Baz Luhrmann porta sullo schermo il quarto adattamento cinematografico del celebre romanzo di Francis Scott Fitzgerald sottolineandone gli aspetti che più gli sono congeniali, come il lato romantico della storia d’amore tra Gatsby e Daisy. Il regista esalta soprattutto il materiale adatto al suo talento visionario e trasforma la modernità dell’art deco in una metafora della contemporaneità asservita al denaro, al lusso e al godimento sfrenato. Più che l’enorme villa di Gatsby in questo senso colpisce l’appartamento che Tom Buchanan ha allestito per Myrtle: copia kitsch della moda imperante in fatto di arredamento. Fatte le debite differenze di stile, alla base ho ritrovato la stessa idea che sta dietro l’allestimento stravagante delle “case” dei vari reality show contemporanei: quella di riprendere senza cognizione di causa le idee più estreme ed estemporanee in fatto di arredamento scatenando l'emulazione in chi vuole essere di tendenza. Sempre al mondo del reality rimanda quel continuo spiarsi tra Nick e Jay e tutta la tragedia si svolge sotto gli occhi vacui ed impassibili del vecchio cartellone dell’oculista,
La rilettura del presente è la parte più riuscita del film di Luhrmann e mi ha inquietato molto, pensando che l’altro film del momento, il nostrano La Grande Bellezza, a sua volta mette al centro il divertimento cafonal: se due autori agli antipodi, per lo meno per estrazione geografica, analizzano un tema così simile, forse stiamo davvero suonando mentre il Titanic affonda..

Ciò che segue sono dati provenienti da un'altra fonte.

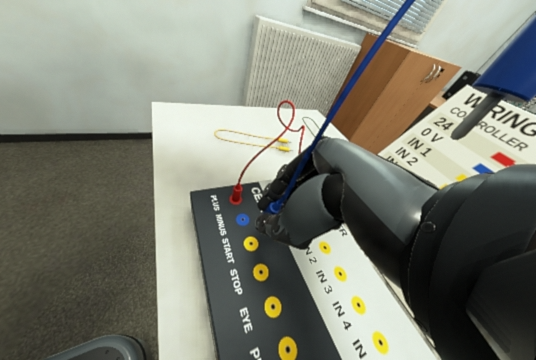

Pur essendo un film che ammalia e diverte il pubblico, e anche la sottoscritta, Il grande Gatsby riserva delle note dolenti, Luhrmann forse deve ancora liberarsi completamente dal successo di Moulin Rouge!, richiamato un po’ troppo nello stile delle scene festaiole e anche gli aliti di vento, le finestre sbattute per sottolineare l’improvviso cambio di passo da commedia a tragedia che così bene funzionavano in Romeo + Juliet assumono qui un tono manieristico.
Per certi versi ritengo o soprattutto spero, data la mia grande passione per il regista australiano, che Il Grande Gatsby rappresenti un momento di transizione nella filmografia di Baz Luhrmann: quell’uso del lettering nella parte finale con le parole del racconto che cadono come pioggia non è riuscito ma lascia intuire nuovi percorsi da esplorare per colui che resta uno dei talenti più visionari della cinematografia mondiale.